4 Takeaways From Using a Human-Centered Design Approach to Create Company Culture
Examples and Guides From Plum Organics’ Approach to Product, Innovation — and the Workplace
A pioneer in healthy food for babies and toddlers, Plum Organics reimagined the options available for parents to feed their children. As parents themselves, the co-founders were committed to “nutritional intelligence” — the idea that early exposure to a wide variety of colorful and flavorful foods helps little ones to develop an appreciation for healthy foods later on.
B Corp Plum Organics, a pioneer in healthy food for babies in toddlers, was founded 10 years ago, and grew to be acquired by Campbell Soup Company in 2013. Through its growth, the company’s focus on community and the environment hasn’t wavered — this year, Plum Organics earned a place on B Lab’s 2017 Best for the Environment list.
Plum has been intentional in its approach to creating a culture that keeps values front and center, honors each employee bringing their full selves to the workplace, and allows space for the company to innovate and grow from the inside out. The culture of the company — a culture that values sustainability, community and the well-being of the next generations — has itself been innovated, following the same methods and principles Plum uses to create new product lines and flavors. Facing the internal challenges that come with scale and acquisition — keeping values aligned across multiple locations, preserving the core pieces of the company’s culture that make it special while giving it room to evolve, committing resources to all stakeholders — were important to the company in its definition of “success.”
In September 2015, co-founder Neil Grimmer asked Plum’s HR and Insights teams to use the company’s Human Centered Design (HCD) process to identify how unique elements of the culture make Plum Organics a great place to work. Plum describes its HCD process as “a method of innovation originating from IDEO and Stanford’s d.school that brings human needs and behaviors into the heart of the design process. The research process focuses on an extensive, empathy-based approach to users, experts, environments and the collaboration of a multidisciplinary project team. It necessitates an experimental mindset as teams engage in rapid ideation and prototyping that deliver products, systems, services or environments that are radically humanistic.”
The result of Grimmer’s request: a nine-month “Workplace of Our Future” project that resulted in a full report, available for other companies looking to follow suit and find ways to incorporate guidelines for growth that keeps flexibility.
4 Key Takeaways: Create an Inclusive Definition of Your Team and Culture
Plum interviewed more than 75 percent of its team with simple questions to learn things like: Who is the ‘work’ you? Who is the ‘home’ you? How do you cultivate well-being for yourself?’” The employees’ responses were illuminating, and helped set a path for the company to make improvements and start moving toward an environment that more fully welcomes its employees to participate in the company’s culture creation.

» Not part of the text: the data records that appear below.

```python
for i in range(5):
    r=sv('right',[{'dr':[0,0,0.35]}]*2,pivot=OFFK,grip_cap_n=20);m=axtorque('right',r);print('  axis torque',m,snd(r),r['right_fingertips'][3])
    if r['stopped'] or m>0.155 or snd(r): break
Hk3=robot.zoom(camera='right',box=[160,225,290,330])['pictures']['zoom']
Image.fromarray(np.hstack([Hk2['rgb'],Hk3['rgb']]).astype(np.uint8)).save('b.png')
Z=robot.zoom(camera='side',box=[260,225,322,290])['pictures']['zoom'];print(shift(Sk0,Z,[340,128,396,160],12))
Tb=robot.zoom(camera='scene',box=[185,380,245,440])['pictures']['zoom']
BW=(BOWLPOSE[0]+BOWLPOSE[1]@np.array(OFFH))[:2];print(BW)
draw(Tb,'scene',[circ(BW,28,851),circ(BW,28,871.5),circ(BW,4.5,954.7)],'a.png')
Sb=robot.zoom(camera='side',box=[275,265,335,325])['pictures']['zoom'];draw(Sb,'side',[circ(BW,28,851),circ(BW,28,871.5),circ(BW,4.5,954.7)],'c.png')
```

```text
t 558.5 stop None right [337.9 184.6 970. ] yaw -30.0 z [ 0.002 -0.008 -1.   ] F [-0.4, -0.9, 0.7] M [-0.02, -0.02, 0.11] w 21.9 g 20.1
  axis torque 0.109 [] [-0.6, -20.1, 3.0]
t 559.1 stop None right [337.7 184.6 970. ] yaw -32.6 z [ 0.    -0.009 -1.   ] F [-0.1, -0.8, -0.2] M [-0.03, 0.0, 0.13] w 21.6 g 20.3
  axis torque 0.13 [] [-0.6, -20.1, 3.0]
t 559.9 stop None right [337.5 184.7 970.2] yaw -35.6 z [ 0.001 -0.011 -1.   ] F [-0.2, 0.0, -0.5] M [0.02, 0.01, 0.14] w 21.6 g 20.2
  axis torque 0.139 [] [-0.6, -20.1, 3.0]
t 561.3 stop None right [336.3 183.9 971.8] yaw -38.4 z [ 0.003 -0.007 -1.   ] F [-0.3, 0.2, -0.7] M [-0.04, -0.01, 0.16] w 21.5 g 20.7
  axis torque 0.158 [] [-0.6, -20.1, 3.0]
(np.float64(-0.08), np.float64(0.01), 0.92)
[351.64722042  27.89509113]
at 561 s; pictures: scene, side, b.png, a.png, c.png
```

Below are the four leading takeaways from the process:
1. Make your company’s culture a strategic priority. It should be above your products and services. The people come first and we all know that happy employees help the bottom line. Use your entire company to create and define your culture. Don’t leave it up to the leadership team to define what the culture should be, especially if it’s one you want your employees to wholeheartedly accept and embrace.
2. Care for the whole individual well-being of your employee — your employee is a person with a family, a story, etc. and that must be recognized and nourished. Respect that life happens. Empower your team to share and get personal.
3. Assume goodwill, always. Don’t lead with cynicism and assume that once you open Pandora’s Box that something bad is inside.
4. Hire for values and live into them every day. If your company has a mission, make sure that your employees understand it and can live the behaviors every day. It starts at the recruitment process.